Non scommettiamo sul tennis italiano

15 Ottobre 2014 di Stefano Olivari

Potito Starace, esempio scelto a caso fra i tanti tennisti italiani citati nell’inchiesta della procura di Cremona sulle scommesse (non più calcioscommesse, ormai, speriamo solo che non prenda una deriva alla De Magistris), è attualmente numero 150 del mondo ATP e nel 2014 ha guadagnato nei tornei circa 87mila dollari lordi (3.1781.000 in carriera). Le sue sponsorizzazioni non sono esattamente quelli di Federer e gli anni sono ormai 33. Questa è la fascia di giocatori in cui la tentazione di scommettere su una propria partita (che Starace l’abbia fatto è tutto da dimostrare, però) è fortissima, anche senza taroccarne l’esito generale. Per questo non è nemmeno necessaria la connivenza dell’avversario, molte volte, se la logica è soltanto quella di ‘assicurare’ una sconfitta, magari rimanendo al di sotto di un tot di game. Si guadagnerebbe senz’altro di più che vincendo i tornei a cui tutti gli Starace di questo mondo partecipano, spesso challenger con montepremi risibili, giocati davanti poche persone annoiate e organizzati solo perché un’azienda locale ha soldi da far girare.
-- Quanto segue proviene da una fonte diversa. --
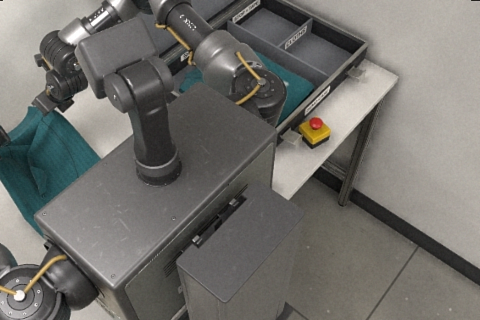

Esempio concreto: in agosto Starace ha giocato un ottimo torneo challenger a Cordenons (Pordenone), battendo Volandri, Lorenzi e arrendendosi in finale a Montanes. Tutto questo gli è valso 3.600 euro, in questo caso abbastanza veri visto che Cordenons ha la magica lettera H (che sta per hospitality: in pratica per questi professionisti pagare o no l’albergo fa tutta la differenza del mondo). Cifre che facciamo per capire quale impatto possano avere offerte di 50mila euro a partita degli amici di Singapore, sulle persone oneste (quale Starace è, fino a prova contraria) e a maggior ragione su quelle disoneste. Su vari giornali sono pubblicate le conversazioni fra Daniele Bracciali e Manlio Bruni, in pratica il commercialista del clan dei bolognesi di cui faceva parte anche Beppe Signori (la sua migliore scommessa rimane quella sul numero di Buondì ingoiati), mettendo insieme tutto ci sembra che l’unico tennista maschio dei tempi moderni a non essere citato nemmeno alla lontana sia Fabio Fognini.
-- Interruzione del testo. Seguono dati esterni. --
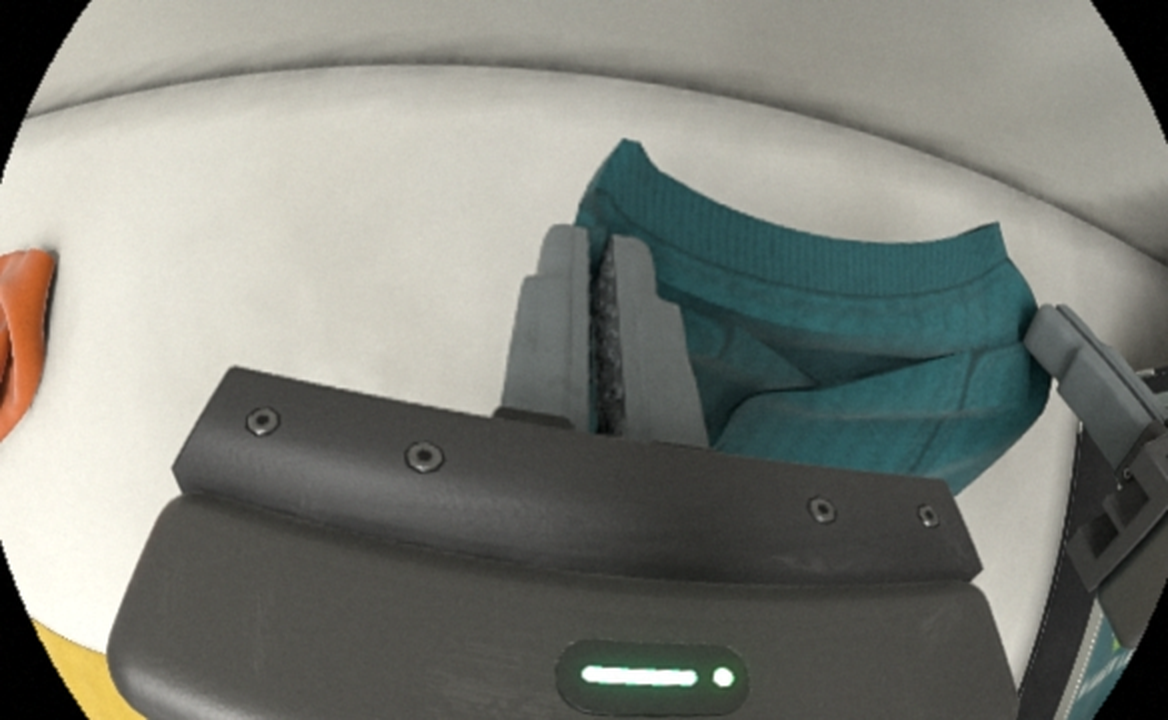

Da scommettitori e appassionati (anche di tennis…), potremmo tranquillamente elencare duemila partite dall’andamento sospetto, quasi da esibizione, non di italiani ma da parte di gente che 50mila dollari li usa come stipendio per il giardiniere, per parafrasare una memorabile battuta di Gianni Clerici. Dimostrarlo è però un’altra cosa. E l’importanza della cifra a volte è relativa, nonostante ci sia chi teorizza che i ricchi non rubino (quei pochi che non lo fanno si comportano così perché il lavoro sporco l’hanno fatto il padre o il nonno). In un memorabile capitolo de ‘Il Teppista’ (automarchetta, il libro è andato quasi esaurito e non abbiamo intenzione di ristamparlo), il nostro Giorgio Specchia parla della storia vera di un supercampione, di quelli conosciuti anche da nostra nonna, che faceva parte di un clan non dissimile da quello dei bolognesi. Solo che aveva base a Milano e adepti di varie nazionalità. Con gli addetti ai lavori dell’epoca che sapevano e magari ci guadagnavano anche.

Questo per dire che da un lato tutto deve essere dimostrato, anche se l’Italia detiene il primato del primo tennista squalificato per scommesse (Alessio Di Mauro), mentre dall’altro non ci si deve stupire di niente. Su tutto poi vale il discorso che, così come il doping, le partite taroccate vengono trovate soltanto nei paesi in cui le si cerca.